Trek to Kudremukh Peak (May 19-20, 2007) - Part 3

Saturday, September 01, 2007

Climb, ahoy!
Beyond the house, one can see a path going up a small hill. To reach the hill, we again had to make our own path in tall grass. As we start to climb the small hill, we realize its not small after all. In fact, during the whole trek, this part is the steepest climb and feels more so because one is taken totally unawares. On the way up, we saw many black-shouldered kites soaring in the wind and keeping close to the slopes to hunt for snakes and rodents. But they were too far away to get any decent pictures. (Yes, I was carrying my 400mm DO on this trek - one main advantage of having this lens!) At the top of this hill, there is a flat place with a lone tree aptly named onti mara. This is a Jamun tree and had plenty of fruits which the guys didn't miss harvesting. The trek further is characterized by gentle walks along the hillside interspersed with two extra-long shola stretches. In aftermath of rains, walking inside these shola stretches can be a walk through hell thanks to the millions of writhing blood-sucking leeches that infest these forests. During our last trek, we had to pluck our atleast 5-10 leeches each even after running non-stop through the shola. But this time no such horrors and we enjoyed a leisurely walk in them. We even tried to refill our water bottles with the meagre flow of water in the streams but found it non-potable.
(pic: collecting Jamun fruits from the ground at the ontimara)

To the top
After the second shola, we come across a waterfall where we relaxed and refilled our bottles. Especially in the months from April to early June, one is advised to carry enough water (3-4 lts per person) or carry water purifying tablets. The water flow is thin and may contains larvae and other particulates which could be bad for your tummy and health in general. We spotted a juvenile snake (pit viper?) hiding in a crevice in a tree. Did not disturb it much, except to take a couple of pictures, lest there were more around. The path from there is a long zig zag one where we walk in the direction away from the peak for a long while. There are plenty of large sized flies (no idea about the ID but they were 0.5-1 inche sized) which are found on the grass in the dry season. Look out for them for their bites are very painful. The bites don't seem to cause any rash though. Insect repellents in the form of skin applicants may help. There is an old dilapidated church which was built by the british. With a waterfall between us and the church, we did not want to take a detour to visit the church. At his point, a "hairpin" curve and we are walking towards the peak again. We walk alongside dense evergreen forest on top of the mountain. The path to the peak keeps steadily climbing. There is even a lake and a broken-down guest house from the British era beside the lake. Finally we reached the peak at about 2. The face gives you spectacular view down provided the mist clears. This happens rarely though. On the top of the peak there is a board pointing north saying "Kudremukh peak 1km" and perhaps is correct because further north there is another peak which is higher. But I have read somewhere that it is another peak which at 1892m is the actual second highest peak of Karnataka. The kudremukh peak on which we were standing is at around 1872m.
(pic1: the juvenile snake, pic2: dense forest alongside our path almost near the peak.)

Back to the base

After spending almost an hour at the peak during which the mist never cleared completely, we decided to trek down. It was around 3pm. Climbing down is easy especially when it is dry and hasn't rained for some days. In the last trek, the rains had made the path very slippery and every step a dicey proposition. We still had to contend with tiredness and dehydration since the humidity was fairly high and potable water availability fairly low. We reached Mullodi exactly at the stroke of 6. Some of the guys who had reached early had already hit the waterfalls again. They had also arranged through telephone for a jeep to come from Samse to pick us up. Thanking our hosts (and paying them a very nominal charge for hosting us) we left in the Jeep (all 10 of us with the jeep driver and our vehicle driver who wanted to 'just have a look' crammed in it). He dropped us in Basrikal Gate for 350 rupees. We had dinner (delicious dosas and rice) at the hotel there and left for Bangalore.
(pic: view from near the church. Somewhere at the end of the valley lies Samse, visible on a more clear day.)

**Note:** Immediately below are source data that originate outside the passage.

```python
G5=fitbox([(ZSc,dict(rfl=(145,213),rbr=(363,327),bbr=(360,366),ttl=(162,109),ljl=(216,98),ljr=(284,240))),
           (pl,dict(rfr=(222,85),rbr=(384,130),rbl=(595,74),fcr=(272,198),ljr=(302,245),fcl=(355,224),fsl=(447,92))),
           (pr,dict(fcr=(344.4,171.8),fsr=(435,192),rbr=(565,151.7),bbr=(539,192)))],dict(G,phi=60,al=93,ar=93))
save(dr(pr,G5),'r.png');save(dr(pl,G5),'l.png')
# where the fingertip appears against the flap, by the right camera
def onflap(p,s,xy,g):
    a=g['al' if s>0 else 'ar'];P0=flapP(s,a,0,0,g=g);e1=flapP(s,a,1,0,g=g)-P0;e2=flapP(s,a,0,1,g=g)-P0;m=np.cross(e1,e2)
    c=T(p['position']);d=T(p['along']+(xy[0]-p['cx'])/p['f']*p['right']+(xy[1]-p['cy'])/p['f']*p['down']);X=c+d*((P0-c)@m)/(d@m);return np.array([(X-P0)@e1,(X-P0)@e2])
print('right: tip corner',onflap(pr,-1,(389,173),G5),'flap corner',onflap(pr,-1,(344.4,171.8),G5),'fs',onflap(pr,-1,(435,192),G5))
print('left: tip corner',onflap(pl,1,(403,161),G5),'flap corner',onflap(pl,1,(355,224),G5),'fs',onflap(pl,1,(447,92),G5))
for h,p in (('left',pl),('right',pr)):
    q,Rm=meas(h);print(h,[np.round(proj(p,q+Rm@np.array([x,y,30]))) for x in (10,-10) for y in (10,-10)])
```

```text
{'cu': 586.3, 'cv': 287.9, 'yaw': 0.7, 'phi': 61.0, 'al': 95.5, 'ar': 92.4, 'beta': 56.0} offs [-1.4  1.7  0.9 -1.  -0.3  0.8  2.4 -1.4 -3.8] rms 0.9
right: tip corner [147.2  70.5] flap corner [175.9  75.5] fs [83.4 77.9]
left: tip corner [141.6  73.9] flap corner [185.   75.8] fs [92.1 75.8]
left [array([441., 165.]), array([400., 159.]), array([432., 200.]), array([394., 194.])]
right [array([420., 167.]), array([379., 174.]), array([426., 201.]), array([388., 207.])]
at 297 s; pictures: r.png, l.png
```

  • Karnataka wilderness tourism website has detailed information on trekking routes within KNP.
  • Naxal activities have put a question mark on nature lovers' visits to the KNP. But as per the information I could gather, their activities are more concentrated in the Kerekatte range and in and around Sringeri. After speaking to the locals, my understanding is that their focus is the establishment (read forest dept, KIOCL and the police) and would not harm nature lovers. But do get a clear picture of the state of affairs at the time of your visit before going ahead.
  • Please do not have create any naked flame while trekking inside the forests, especially during summer months as the grass is dry and ripe for forest fires.
  • Avoid smoking and drinking during treks.
  • Except for 2-3 dry months, this region is relatively wet. So if you are trekking, be aware that the leeches are almost everywhere in the trekking path.
  • In my opinion wearing rugged all-weather sandals are a better option and extremely convenient than shoes for trekking. Plucking leeches out from the legs is easier that way. Also because of the number of streams in the path, removing and wearing the shoes everytime is irritating. For the leeches, you can make a loose fitting canvas bag that serves as socks. Other remedies like salt and tobacco are more curative than preventive measures.
  • The family of Sathisha are very non-intrusive yet friendly people. It is a pleasant non-commercial homestay option from where trek to the peak is just a days trek. Facilities are pretty basic but more than adequate given the settings. You can talk to him before reaching the place on 082632-49595. Please treat them well and give them no reason to complain however because other trekkers need to use their facilities in future.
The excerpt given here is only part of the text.